Wednesday, July 9, 2014

Dream Student

I was offered a free ebook copy of Dream Student (Dreams #1) by J.J. DiBenedetto after I had entered a giveaway for the book and didn't win.  It took me a few weeks to get around to reading it, but now that I finally have, here is my review.

Sara is a typical pre-med student, trying to balance studying, dorm life, having fun, and suffering through the most unimaginable nightmares.  At first the dreams don't seem so bad, she sees a boy that she feels an intense connection with.  They later meet at a club and it is insta-love.  But she keeps having these recurring nightmares of a man brutally murdering young girls and dumping the bodies.  She wakes up screaming and crying.  It isn't until she sees an article in the paper with the girl's picture that she realizes that her nightmares are really happening.  She is viewing someone else's dreams while she is asleep.  Sara and her friends must work together to stop the murderer before he claims his next victim.

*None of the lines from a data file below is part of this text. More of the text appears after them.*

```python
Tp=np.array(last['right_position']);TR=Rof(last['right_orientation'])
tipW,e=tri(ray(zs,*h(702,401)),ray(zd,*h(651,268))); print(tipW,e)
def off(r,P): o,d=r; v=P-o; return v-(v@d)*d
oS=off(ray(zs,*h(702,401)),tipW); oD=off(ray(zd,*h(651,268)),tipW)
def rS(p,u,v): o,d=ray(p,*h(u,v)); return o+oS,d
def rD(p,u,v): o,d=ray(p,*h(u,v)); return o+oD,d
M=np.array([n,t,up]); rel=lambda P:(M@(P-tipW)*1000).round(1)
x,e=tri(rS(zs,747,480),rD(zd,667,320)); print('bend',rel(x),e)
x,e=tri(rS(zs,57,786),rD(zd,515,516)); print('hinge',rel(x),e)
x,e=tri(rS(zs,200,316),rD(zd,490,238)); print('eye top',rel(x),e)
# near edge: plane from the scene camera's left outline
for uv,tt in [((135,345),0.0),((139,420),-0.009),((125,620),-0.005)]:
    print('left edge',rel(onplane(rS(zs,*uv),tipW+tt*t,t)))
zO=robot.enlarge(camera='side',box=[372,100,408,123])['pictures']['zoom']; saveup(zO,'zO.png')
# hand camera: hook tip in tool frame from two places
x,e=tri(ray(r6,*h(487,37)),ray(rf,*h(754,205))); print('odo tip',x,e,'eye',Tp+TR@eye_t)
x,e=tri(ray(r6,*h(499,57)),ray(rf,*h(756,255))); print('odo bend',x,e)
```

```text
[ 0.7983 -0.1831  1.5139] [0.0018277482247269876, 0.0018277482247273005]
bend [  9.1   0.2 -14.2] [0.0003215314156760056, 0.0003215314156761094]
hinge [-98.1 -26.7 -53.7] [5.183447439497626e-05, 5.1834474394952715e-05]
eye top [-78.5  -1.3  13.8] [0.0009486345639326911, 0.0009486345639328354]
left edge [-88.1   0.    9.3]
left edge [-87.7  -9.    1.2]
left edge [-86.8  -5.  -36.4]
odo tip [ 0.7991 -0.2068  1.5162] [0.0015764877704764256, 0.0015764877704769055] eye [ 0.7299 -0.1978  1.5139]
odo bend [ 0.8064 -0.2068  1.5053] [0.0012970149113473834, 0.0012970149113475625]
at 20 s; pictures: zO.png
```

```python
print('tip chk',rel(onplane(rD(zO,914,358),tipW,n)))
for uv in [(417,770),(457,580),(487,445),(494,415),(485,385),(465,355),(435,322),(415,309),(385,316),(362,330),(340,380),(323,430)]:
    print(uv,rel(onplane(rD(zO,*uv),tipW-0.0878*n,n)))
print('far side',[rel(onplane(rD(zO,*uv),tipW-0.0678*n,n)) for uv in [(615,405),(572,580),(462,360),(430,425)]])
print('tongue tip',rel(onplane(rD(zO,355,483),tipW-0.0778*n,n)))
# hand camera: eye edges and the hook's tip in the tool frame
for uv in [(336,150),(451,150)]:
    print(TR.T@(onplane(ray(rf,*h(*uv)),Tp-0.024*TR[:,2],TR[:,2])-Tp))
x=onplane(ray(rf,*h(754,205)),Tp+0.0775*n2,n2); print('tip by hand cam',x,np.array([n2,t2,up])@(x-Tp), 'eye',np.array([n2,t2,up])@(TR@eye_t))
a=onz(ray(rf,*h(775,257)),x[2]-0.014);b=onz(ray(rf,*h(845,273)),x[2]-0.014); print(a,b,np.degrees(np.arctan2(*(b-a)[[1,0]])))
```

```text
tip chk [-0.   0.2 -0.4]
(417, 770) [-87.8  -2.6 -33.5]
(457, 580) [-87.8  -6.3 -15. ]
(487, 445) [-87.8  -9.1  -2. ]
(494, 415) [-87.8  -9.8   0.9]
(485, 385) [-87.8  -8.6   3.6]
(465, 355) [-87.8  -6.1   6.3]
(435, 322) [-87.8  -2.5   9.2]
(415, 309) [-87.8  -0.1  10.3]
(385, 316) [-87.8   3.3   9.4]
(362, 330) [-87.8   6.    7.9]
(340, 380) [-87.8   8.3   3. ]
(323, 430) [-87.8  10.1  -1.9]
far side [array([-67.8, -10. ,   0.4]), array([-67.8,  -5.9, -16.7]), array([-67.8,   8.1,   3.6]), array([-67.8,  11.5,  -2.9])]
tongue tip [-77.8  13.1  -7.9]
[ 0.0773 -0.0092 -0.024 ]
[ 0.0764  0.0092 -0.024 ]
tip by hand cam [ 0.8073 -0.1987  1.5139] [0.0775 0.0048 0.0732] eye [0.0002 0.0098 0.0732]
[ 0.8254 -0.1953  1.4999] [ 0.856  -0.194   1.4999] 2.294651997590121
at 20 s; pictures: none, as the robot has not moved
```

The concept for this story is nice and interesting.  It is a cool idea that you could be a crime fighting dreamer.  I think that the author could have done a lot more with it than he did.  At one point Sara visits the sleep lab on campus and they run tests, telling her that the results don't make sense.  They hook her up to all of the probes and scanners while she sleeps, and as soon as her nightmares begin according to the tests it is like she became an entirely different person.  As soon as Sara leaves the sleep lab, there is no follow up with that.  I would think that the professors took an interest in the test results and would want to investigate more, but they don't.

Also, there is a lot of content in the book that is unnecessary and boring.  It is frequently mentioning class schedules, and minute details about how the characters are spending their days.  A lot of this could have been eliminated with absolutely zero impact to the story.  If the author had worked a little bit more on character development and a little bit less on minute details about the characters' class schedules and studying the book would have been more interesting.  As it was, it was still an interesting read, the story had a nice flow, and the pace picked up quite a bit near the end.  I'd be interested in seeing what the author did with the story line in the other books of this series.